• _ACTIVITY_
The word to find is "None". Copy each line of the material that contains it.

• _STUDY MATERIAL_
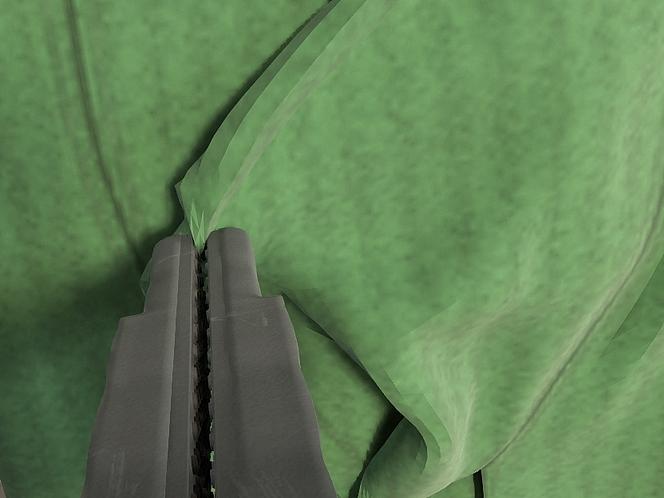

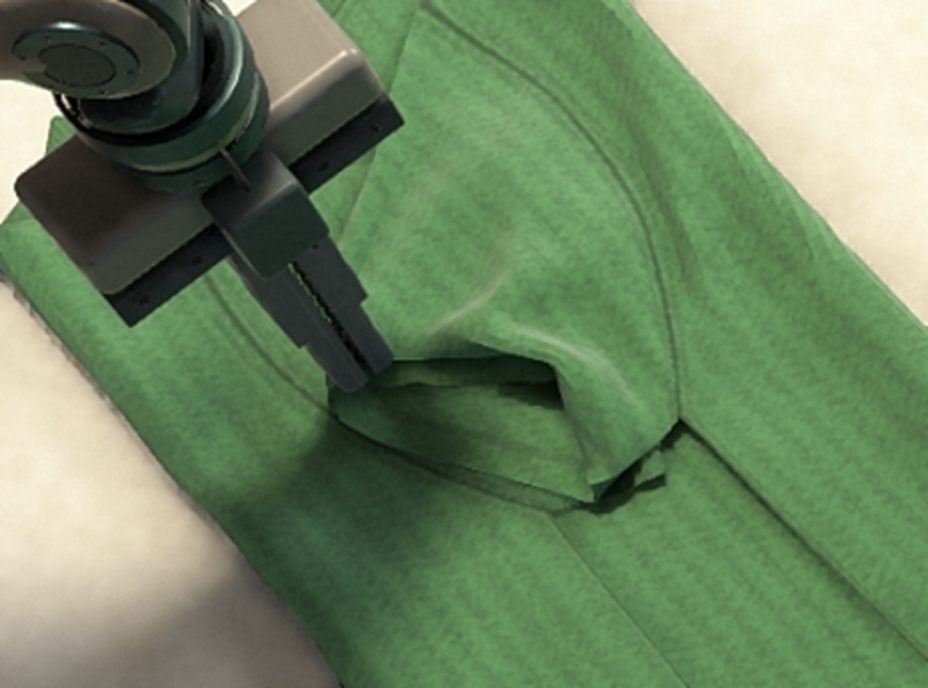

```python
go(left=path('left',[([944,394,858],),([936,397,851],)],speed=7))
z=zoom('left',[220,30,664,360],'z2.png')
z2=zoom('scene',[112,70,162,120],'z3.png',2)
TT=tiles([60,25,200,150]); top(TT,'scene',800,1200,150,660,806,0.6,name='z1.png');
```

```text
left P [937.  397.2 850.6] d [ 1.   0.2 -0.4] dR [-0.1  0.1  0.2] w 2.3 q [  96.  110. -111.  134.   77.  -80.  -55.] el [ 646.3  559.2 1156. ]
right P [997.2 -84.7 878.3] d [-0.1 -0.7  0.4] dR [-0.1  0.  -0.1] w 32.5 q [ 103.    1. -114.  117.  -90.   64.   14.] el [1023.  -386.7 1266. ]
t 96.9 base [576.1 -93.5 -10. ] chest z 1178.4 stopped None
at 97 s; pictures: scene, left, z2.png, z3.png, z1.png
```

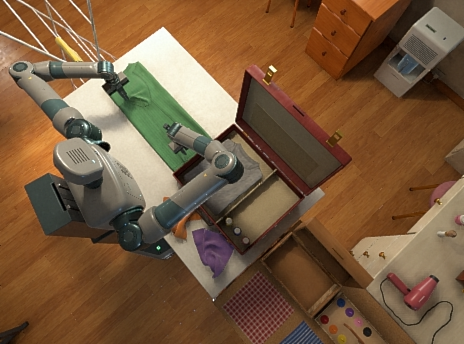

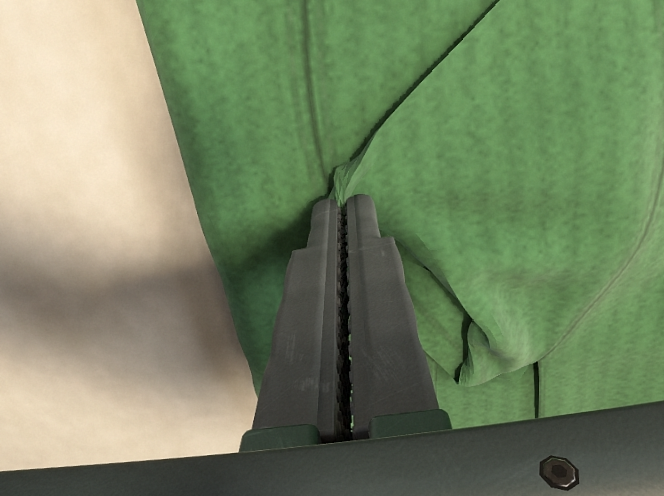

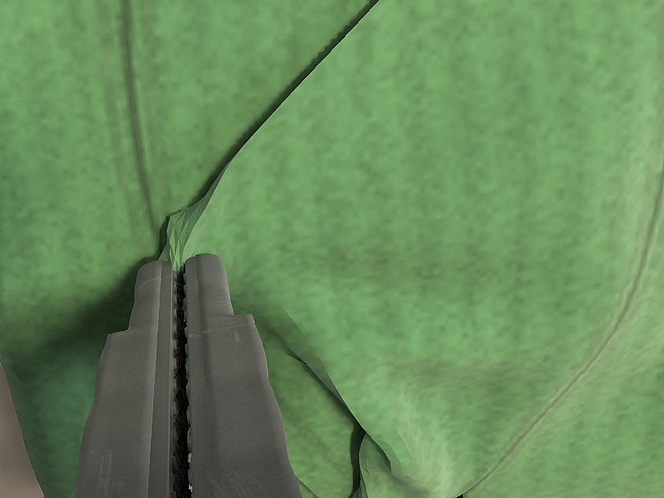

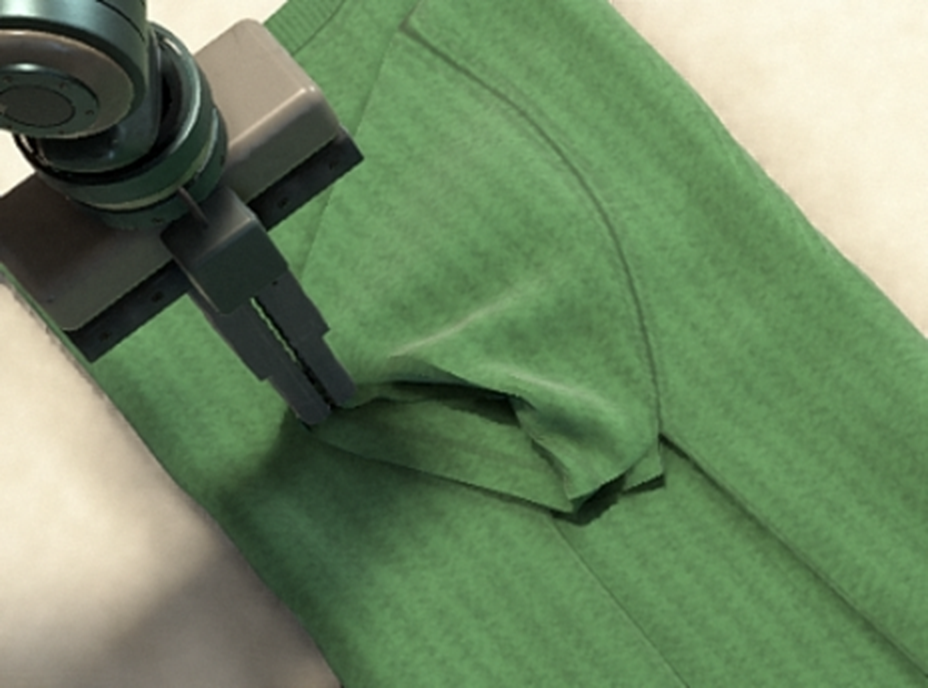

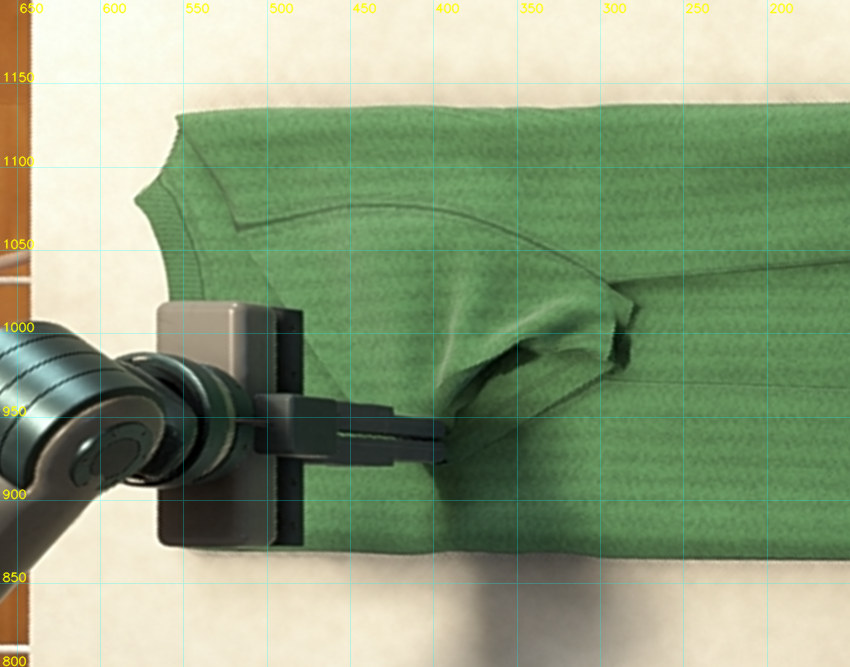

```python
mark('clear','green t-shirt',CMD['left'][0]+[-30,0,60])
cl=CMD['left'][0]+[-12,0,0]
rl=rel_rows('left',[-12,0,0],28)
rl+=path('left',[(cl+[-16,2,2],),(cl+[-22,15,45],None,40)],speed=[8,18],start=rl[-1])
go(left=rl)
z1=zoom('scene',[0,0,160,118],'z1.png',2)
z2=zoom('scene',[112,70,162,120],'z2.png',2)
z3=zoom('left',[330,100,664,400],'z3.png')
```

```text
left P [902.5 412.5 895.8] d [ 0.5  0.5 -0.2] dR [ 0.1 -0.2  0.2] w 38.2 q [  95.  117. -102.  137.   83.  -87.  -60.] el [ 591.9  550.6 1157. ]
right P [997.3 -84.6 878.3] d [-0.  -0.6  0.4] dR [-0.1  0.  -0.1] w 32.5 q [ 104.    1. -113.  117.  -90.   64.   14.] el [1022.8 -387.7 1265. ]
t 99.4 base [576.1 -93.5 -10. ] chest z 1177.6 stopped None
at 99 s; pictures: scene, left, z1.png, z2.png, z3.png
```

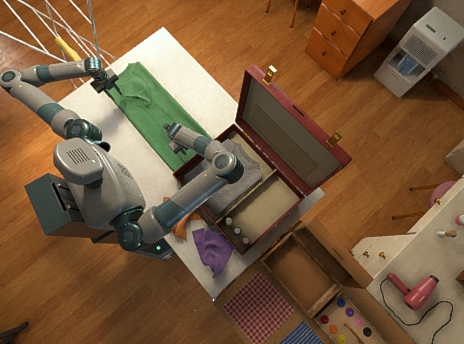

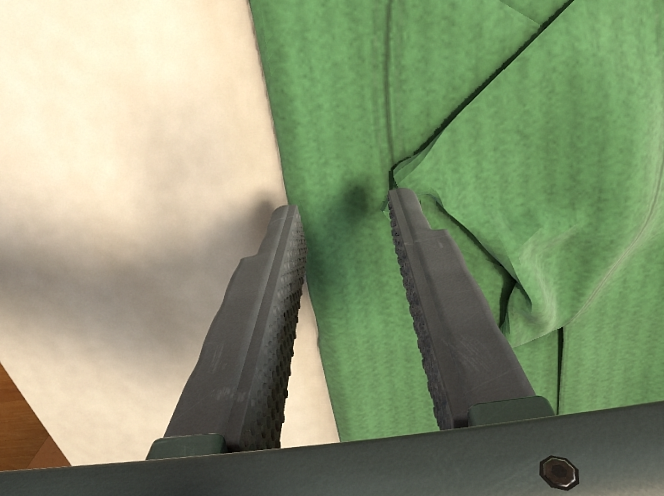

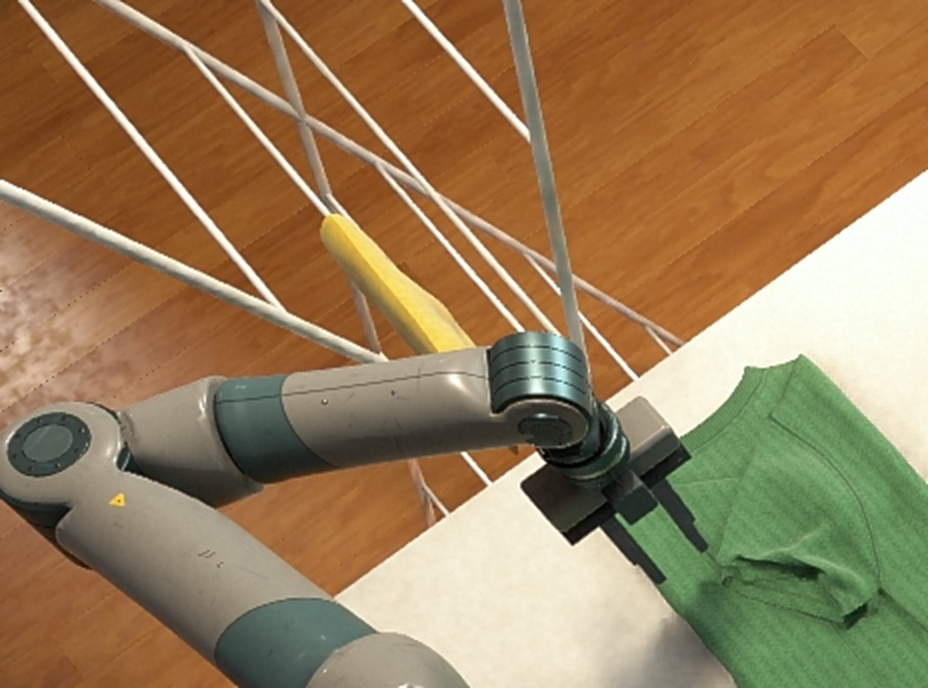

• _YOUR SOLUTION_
t 96.9 base [576.1 -93.5 -10. ] chest z 1178.4 stopped None
rl+=path('left',[(cl+[-16,2,2],),(cl+[-22,15,45],None,40)],speed=[8,18],start=rl[-1])
t 99.4 base [576.1 -93.5 -10. ] chest z 1177.6 stopped None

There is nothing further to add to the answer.